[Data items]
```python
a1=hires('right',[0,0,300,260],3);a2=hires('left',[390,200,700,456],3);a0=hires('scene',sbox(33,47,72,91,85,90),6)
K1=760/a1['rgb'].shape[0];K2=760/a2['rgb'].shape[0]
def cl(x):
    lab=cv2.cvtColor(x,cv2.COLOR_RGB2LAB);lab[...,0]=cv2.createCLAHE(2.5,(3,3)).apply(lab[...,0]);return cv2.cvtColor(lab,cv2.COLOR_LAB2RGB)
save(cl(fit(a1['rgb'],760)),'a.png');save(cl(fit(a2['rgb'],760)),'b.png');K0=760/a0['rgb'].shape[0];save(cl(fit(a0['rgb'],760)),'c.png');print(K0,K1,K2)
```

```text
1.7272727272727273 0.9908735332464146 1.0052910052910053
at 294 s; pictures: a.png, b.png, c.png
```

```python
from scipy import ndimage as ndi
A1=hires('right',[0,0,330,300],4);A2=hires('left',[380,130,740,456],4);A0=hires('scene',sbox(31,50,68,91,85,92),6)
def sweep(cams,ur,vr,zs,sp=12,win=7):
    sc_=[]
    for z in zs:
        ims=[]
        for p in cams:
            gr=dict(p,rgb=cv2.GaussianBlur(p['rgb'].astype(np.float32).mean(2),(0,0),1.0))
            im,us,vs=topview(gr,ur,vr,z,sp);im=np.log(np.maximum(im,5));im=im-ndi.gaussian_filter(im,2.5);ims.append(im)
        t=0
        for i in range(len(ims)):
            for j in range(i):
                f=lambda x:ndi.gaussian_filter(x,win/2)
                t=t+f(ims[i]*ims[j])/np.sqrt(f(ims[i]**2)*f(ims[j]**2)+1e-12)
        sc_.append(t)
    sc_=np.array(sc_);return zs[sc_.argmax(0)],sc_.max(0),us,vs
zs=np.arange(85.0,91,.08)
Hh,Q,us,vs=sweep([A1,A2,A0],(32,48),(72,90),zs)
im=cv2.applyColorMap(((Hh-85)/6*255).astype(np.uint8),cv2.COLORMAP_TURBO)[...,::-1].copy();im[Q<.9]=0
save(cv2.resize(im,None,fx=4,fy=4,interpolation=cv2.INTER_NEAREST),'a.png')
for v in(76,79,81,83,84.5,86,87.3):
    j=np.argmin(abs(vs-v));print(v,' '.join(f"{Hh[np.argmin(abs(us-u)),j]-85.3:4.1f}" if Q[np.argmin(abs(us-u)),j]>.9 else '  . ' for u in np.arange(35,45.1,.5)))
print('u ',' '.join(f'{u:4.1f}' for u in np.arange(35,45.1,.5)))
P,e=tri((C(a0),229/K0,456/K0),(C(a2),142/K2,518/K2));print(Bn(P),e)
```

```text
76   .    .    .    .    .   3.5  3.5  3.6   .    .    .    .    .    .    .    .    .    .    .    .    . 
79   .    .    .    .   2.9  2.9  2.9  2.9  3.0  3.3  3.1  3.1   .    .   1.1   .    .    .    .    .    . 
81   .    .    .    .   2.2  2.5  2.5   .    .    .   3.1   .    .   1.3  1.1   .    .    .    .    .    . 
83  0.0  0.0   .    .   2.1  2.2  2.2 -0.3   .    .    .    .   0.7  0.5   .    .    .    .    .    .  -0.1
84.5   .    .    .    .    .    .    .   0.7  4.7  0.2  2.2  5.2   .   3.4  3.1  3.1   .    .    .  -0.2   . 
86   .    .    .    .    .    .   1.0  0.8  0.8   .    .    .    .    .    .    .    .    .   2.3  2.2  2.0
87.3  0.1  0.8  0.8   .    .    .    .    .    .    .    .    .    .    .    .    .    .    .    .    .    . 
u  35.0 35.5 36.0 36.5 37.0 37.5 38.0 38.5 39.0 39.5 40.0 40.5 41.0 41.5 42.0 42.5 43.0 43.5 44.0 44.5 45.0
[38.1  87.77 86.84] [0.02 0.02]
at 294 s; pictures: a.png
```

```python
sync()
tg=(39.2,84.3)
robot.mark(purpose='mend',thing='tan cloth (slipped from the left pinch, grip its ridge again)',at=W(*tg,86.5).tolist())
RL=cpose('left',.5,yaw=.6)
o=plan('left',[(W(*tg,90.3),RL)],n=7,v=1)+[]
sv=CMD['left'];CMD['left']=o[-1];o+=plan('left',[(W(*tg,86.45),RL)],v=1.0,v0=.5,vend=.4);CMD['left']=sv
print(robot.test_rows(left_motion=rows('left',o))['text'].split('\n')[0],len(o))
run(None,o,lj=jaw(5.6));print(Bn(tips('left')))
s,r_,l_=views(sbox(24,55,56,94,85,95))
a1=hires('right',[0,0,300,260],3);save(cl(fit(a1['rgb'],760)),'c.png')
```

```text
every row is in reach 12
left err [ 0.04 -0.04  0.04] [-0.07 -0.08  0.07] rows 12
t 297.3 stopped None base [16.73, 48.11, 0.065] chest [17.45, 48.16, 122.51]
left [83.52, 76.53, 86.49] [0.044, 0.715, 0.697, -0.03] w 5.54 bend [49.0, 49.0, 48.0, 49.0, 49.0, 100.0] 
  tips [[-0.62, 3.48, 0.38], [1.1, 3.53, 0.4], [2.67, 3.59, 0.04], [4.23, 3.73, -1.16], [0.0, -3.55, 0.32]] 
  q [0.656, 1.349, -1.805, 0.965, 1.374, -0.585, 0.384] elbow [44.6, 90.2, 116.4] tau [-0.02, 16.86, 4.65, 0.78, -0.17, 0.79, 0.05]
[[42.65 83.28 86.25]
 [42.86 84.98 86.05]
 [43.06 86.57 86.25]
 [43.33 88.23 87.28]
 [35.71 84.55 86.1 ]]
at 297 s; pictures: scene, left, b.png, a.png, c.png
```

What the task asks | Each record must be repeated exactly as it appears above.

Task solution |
```python
a1=hires('right',[0,0,300,260],3);a2=hires('left',[390,200,700,456],3);a0=hires('scene',sbox(33,47,72,91,85,90),6)
K1=760/a1['rgb'].shape[0];K2=760/a2['rgb'].shape[0]
def cl(x):
    lab=cv2.cvtColor(x,cv2.COLOR_RGB2LAB);lab[...,0]=cv2.createCLAHE(2.5,(3,3)).apply(lab[...,0]);return cv2.cvtColor(lab,cv2.COLOR_LAB2RGB)
save(cl(fit(a1['rgb'],760)),'a.png');save(cl(fit(a2['rgb'],760)),'b.png');K0=760/a0['rgb'].shape[0];save(cl(fit(a0['rgb'],760)),'c.png');print(K0,K1,K2)
```

```text
1.7272727272727273 0.9908735332464146 1.0052910052910053
at 294 s; pictures: a.png, b.png, c.png
```

```python
from scipy import ndimage as ndi
A1=hires('right',[0,0,330,300],4);A2=hires('left',[380,130,740,456],4);A0=hires('scene',sbox(31,50,68,91,85,92),6)
def sweep(cams,ur,vr,zs,sp=12,win=7):
    sc_=[]
    for z in zs:
        ims=[]
        for p in cams:
            gr=dict(p,rgb=cv2.GaussianBlur(p['rgb'].astype(np.float32).mean(2),(0,0),1.0))
            im,us,vs=topview(gr,ur,vr,z,sp);im=np.log(np.maximum(im,5));im=im-ndi.gaussian_filter(im,2.5);ims.append(im)
        t=0
        for i in range(len(ims)):
            for j in range(i):
                f=lambda x:ndi.gaussian_filter(x,win/2)
                t=t+f(ims[i]*ims[j])/np.sqrt(f(ims[i]**2)*f(ims[j]**2)+1e-12)
        sc_.append(t)
    sc_=np.array(sc_);return zs[sc_.argmax(0)],sc_.max(0),us,vs
zs=np.arange(85.0,91,.08)
Hh,Q,us,vs=sweep([A1,A2,A0],(32,48),(72,90),zs)
im=cv2.applyColorMap(((Hh-85)/6*255).astype(np.uint8),cv2.COLORMAP_TURBO)[...,::-1].copy();im[Q<.9]=0
save(cv2.resize(im,None,fx=4,fy=4,interpolation=cv2.INTER_NEAREST),'a.png')
for v in(76,79,81,83,84.5,86,87.3):
    j=np.argmin(abs(vs-v));print(v,' '.join(f"{Hh[np.argmin(abs(us-u)),j]-85.3:4.1f}" if Q[np.argmin(abs(us-u)),j]>.9 else '  . ' for u in np.arange(35,45.1,.5)))
print('u ',' '.join(f'{u:4.1f}' for u in np.arange(35,45.1,.5)))
P,e=tri((C(a0),229/K0,456/K0),(C(a2),142/K2,518/K2));print(Bn(P),e)
```

```text
76   .    .    .    .    .   3.5  3.5  3.6   .    .    .    .    .    .    .    .    .    .    .    .    . 
79   .    .    .    .   2.9  2.9  2.9  2.9  3.0  3.3  3.1  3.1   .    .   1.1   .    .    .    .    .    . 
81   .    .    .    .   2.2  2.5  2.5   .    .    .   3.1   .    .   1.3  1.1   .    .    .    .    .    . 
83  0.0  0.0   .    .   2.1  2.2  2.2 -0.3   .    .    .    .   0.7  0.5   .    .    .    .    .    .  -0.1
84.5   .    .    .    .    .    .    .   0.7  4.7  0.2  2.2  5.2   .   3.4  3.1  3.1   .    .    .  -0.2   . 
86   .    .    .    .    .    .   1.0  0.8  0.8   .    .    .    .    .    .    .    .    .   2.3  2.2  2.0
87.3  0.1  0.8  0.8   .    .    .    .    .    .    .    .    .    .    .    .    .    .    .    .    .    . 
u  35.0 35.5 36.0 36.5 37.0 37.5 38.0 38.5 39.0 39.5 40.0 40.5 41.0 41.5 42.0 42.5 43.0 43.5 44.0 44.5 45.0
[38.1  87.77 86.84] [0.02 0.02]
at 294 s; pictures: a.png
```

```python
sync()
tg=(39.2,84.3)
robot.mark(purpose='mend',thing='tan cloth (slipped from the left pinch, grip its ridge again)',at=W(*tg,86.5).tolist())
RL=cpose('left',.5,yaw=.6)
o=plan('left',[(W(*tg,90.3),RL)],n=7,v=1)+[]
sv=CMD['left'];CMD['left']=o[-1];o+=plan('left',[(W(*tg,86.45),RL)],v=1.0,v0=.5,vend=.4);CMD['left']=sv
print(robot.test_rows(left_motion=rows('left',o))['text'].split('\n')[0],len(o))
run(None,o,lj=jaw(5.6));print(Bn(tips('left')))
s,r_,l_=views(sbox(24,55,56,94,85,95))
a1=hires('right',[0,0,300,260],3);save(cl(fit(a1['rgb'],760)),'c.png')
```

```text
every row is in reach 12
left err [ 0.04 -0.04  0.04] [-0.07 -0.08  0.07] rows 12
t 297.3 stopped None base [16.73, 48.11, 0.065] chest [17.45, 48.16, 122.51]
left [83.52, 76.53, 86.49] [0.044, 0.715, 0.697, -0.03] w 5.54 bend [49.0, 49.0, 48.0, 49.0, 49.0, 100.0] 
  tips [[-0.62, 3.48, 0.38], [1.1, 3.53, 0.4], [2.67, 3.59, 0.04], [4.23, 3.73, -1.16], [0.0, -3.55, 0.32]] 
  q [0.656, 1.349, -1.805, 0.965, 1.374, -0.585, 0.384] elbow [44.6, 90.2, 116.4] tau [-0.02, 16.86, 4.65, 0.78, -0.17, 0.79, 0.05]
[[42.65 83.28 86.25]
 [42.86 84.98 86.05]
 [43.06 86.57 86.25]
 [43.33 88.23 87.28]
 [35.71 84.55 86.1 ]]
at 297 s; pictures: scene, left, b.png, a.png, c.png
```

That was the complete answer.